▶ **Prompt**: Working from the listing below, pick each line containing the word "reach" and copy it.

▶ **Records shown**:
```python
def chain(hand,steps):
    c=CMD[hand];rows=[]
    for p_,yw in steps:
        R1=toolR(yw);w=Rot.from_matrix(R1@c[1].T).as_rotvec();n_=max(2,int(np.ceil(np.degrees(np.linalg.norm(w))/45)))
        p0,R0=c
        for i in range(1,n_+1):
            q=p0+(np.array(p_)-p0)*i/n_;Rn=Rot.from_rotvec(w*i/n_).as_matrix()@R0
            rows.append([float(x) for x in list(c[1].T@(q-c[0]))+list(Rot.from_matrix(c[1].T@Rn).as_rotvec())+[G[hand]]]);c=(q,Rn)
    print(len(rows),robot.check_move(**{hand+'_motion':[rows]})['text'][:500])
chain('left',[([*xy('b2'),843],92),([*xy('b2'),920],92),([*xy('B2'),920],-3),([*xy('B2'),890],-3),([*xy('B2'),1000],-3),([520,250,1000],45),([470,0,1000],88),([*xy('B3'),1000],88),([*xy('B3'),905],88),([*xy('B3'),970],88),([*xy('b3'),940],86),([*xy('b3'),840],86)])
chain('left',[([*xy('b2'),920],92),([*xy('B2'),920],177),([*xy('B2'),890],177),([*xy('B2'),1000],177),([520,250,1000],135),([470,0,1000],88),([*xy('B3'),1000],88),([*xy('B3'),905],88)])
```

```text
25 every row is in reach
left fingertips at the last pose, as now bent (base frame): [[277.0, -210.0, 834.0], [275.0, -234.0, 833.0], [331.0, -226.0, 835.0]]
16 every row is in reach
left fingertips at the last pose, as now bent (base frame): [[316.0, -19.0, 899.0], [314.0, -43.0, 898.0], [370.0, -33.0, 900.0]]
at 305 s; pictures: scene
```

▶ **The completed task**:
25 every row is in reach
16 every row is in reach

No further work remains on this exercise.